The other was for schools that saw a “decrease in student-based budgeting funding of more than 2 percent on top of change in projected enrollment, and fell below a certain threshold in the per-pupil amount of local funds allocated to the school.” Those local funds include board-funded programs, state poverty money or the actual student-based allocation.

If the per-pupil amount was less than $4,800, the school got $70,000 if its year-over-year reduction was between 2 percent and 4 percent, and $100,000 if year-over-year exceeded 4 percent. And if the per-pupil amount was between $4,800 and $5,000, a school got $35,000 if its year-over-year reduction was between 2 percent and 4 percent, and $70,000 if its year-over-year reduction was greater than 4 percent, according to the district.

“Funds went to the schools that were already receiving the least amount of local funds on a per-pupil basis,” CPS spokeswoman Kelley Quinn said. “This funding formula was blind to schools or neighborhoods and is based on a very principled set of criteria. To say that some schools were given additional money for any other reason is illogical.

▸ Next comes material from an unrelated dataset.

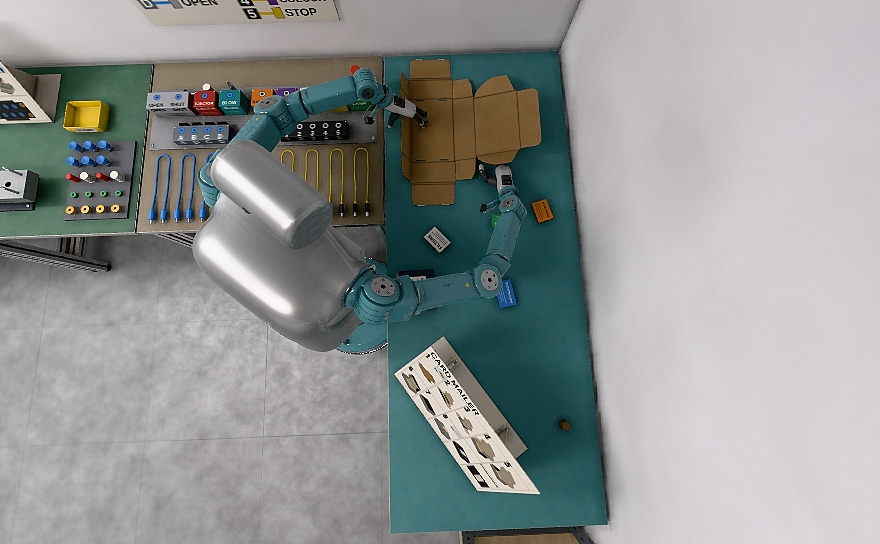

“The fact that North Lawndale was the biggest beneficiary of the funds makes it clear that this was not targeted to any one area but instead went to schools with the greatest need,” she said.

And for its high schools, the district gave out a flat $40 extra per student enrolled.

So hard-hit Kelly High School, down some $4 million from last year and so far losing 23 teachers after CPS projected an enrollment drop, didn’t qualify for any lump sum.

“For us, that’s a whole nother position, another teacher in the building, another adult for our students to have access to,” said Carolyn Brown, a teacher LSC rep at Kelly. “It may not seem like a lot, but from our perspective, everything that was taken from us was a huge blow to our students.”

The orchestra teacher who was laid off takes with him the entire orchestra program, she said.

“One person, one human being translates into more than just a job at Kelly,” she said.

Kate Schott Bolduc, who heads the Common Sense coalition of LSCs said she couldn’t tell whether the list of 135 was fair because a clear picture has yet to emerge of school budgets.

“If the North Side schools received more money just because they’re on the North Side, that would be a problem, but I can’t say that happened,” said Bolduc, also an LSC member of Blaine Elementary, which was awarded $100,000, but then rejected it saying it wasn’t enough. “Our mission is for all CPS schools from the South, West and North Sides are fairly funded. There are some schools in our coalition that could have used a grant, even a $35,000 grant.”

Like Kellogg Elementary School on the Far South Side, which is still short half a teacher position to be able to open on Aug. 26, she said.

Ericson Elementary School, one of a handful spared from closing, didn’t make the cut, either.

“That’s ridiculous,” LSC member Roy Baldon said first of his West Side school’s absence from the list, then repeated himself when he learned of the North Side’s apparent advantage. “That’s crazy.”